With the global economic slowdown showing signs of impacting global investment flows, the Government may be betting big on its Budgetary proposal on external borrowings through the sovereign debt market. This has already stirred a hornet’s nest with a section arguing that while India can rely on foreign savings/funding to meet its investment requirements, higher reliance on external funding runs the risk of destabilising the economy. Agarwal dismisses the fears as premature. “Those who doubt the government’s intention can draw comfort from the fact that this will help the government swap high-cost domestic debt for cheaper international credit, thereby helping to reduce interest rates. Moreover, the Government is cognizant of the concerns over the proposal and would go ahead only when they have been looked into and addressed,” says Agarwal.

The Government is also banking on the big budgetary push to infrastructure development with a focus on roads, railways and restructuring of the National Highway Programme. According to Mark Delaney, chief investment officer, AustralianSuper which has put its money in the NIIF, India’s burgeoning infrastructure market is among the largest in Asia, which presents many opportunities for investment. The results are already showing. Singapore sovereign wealth fund GIC is expected to invest up to USD 621 million in the roads business of IRB Infrastructure Developers Ltd and there are more in the works.

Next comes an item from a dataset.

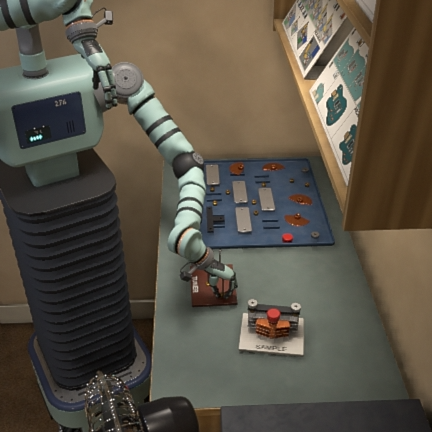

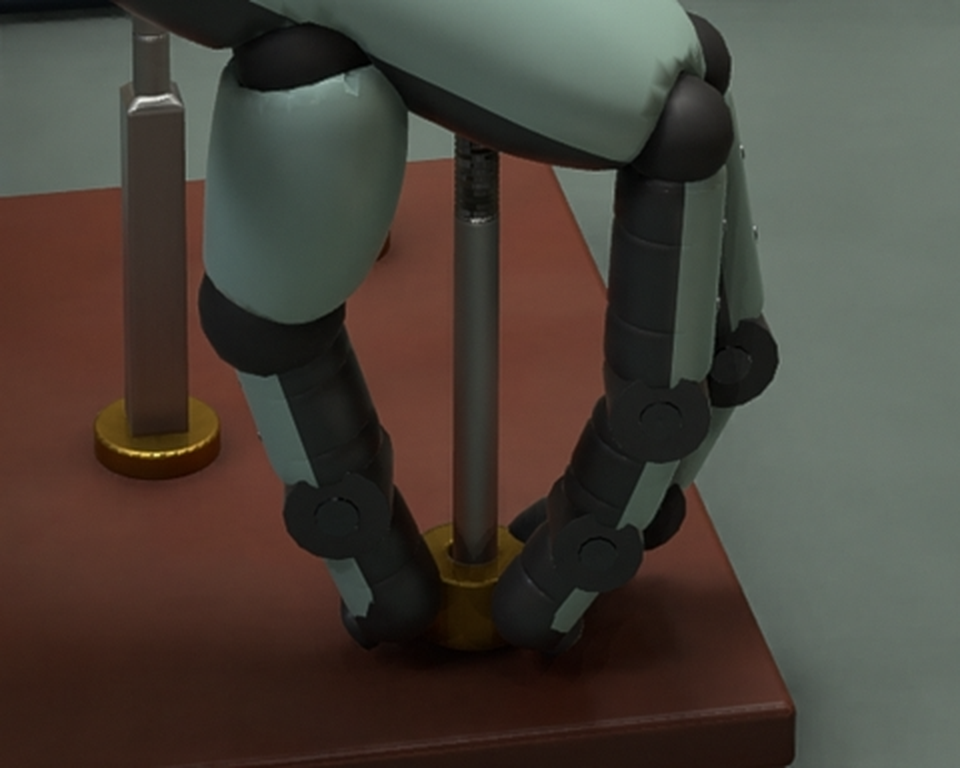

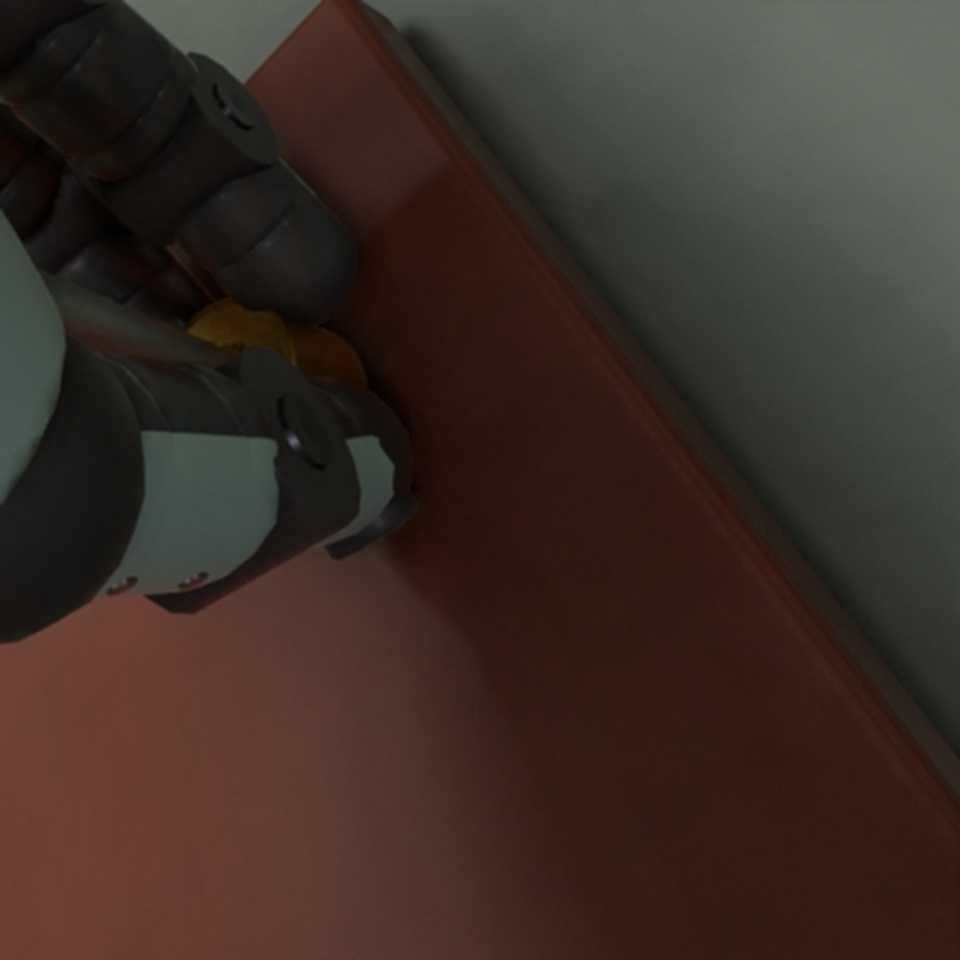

Going ahead, new opportunities are emerging which have immense potential to draw FDI in India like renewable energy. More than US$ 42 billion has been invested in India’s renewable energy sector since 2014 and new investments in clean energy in the country reached US$ 11.1 billion in 2018. There is more to come with India’s solar power capacity growth pegged at 105.9 GW by 2028, up from 26 GW in 2018.

The Government has initiated a robust research and innovation culture complimented by the flagship programme “Start-up India” with 1.4 billion dollars fund for four years to create a startup ecosystem in India. The continuing digitisation of the economy in India is going to create many opportunities for international investors. As the talent and technology in the country become more and more integrated, it is going to need significant amounts of capital and proven investors like Goldman Sachs to see immense opportunity to bring more foreign investors and facilitate direct investment to India.

The road ahead has still many potholes restricting India’s easy access to foreign capital but the Government’s new determination supported by positive global forecasts of India’s potential should keep investor sentiment high. India, according to the World Bank, is still “the fastest-growing major economy in the world”, despite its slip to the seventh place in the global GDP rankings and will push past the 7 per cent mark as the impact of the measures unveiled by the government takes effect. That’s a lot of room for optimism.

Nivedita Mukherjee
Author is a specialist in international affairs (trade and investment), strategic communications and policy advocacy with M.Phil in International Relations from the University of Delhi.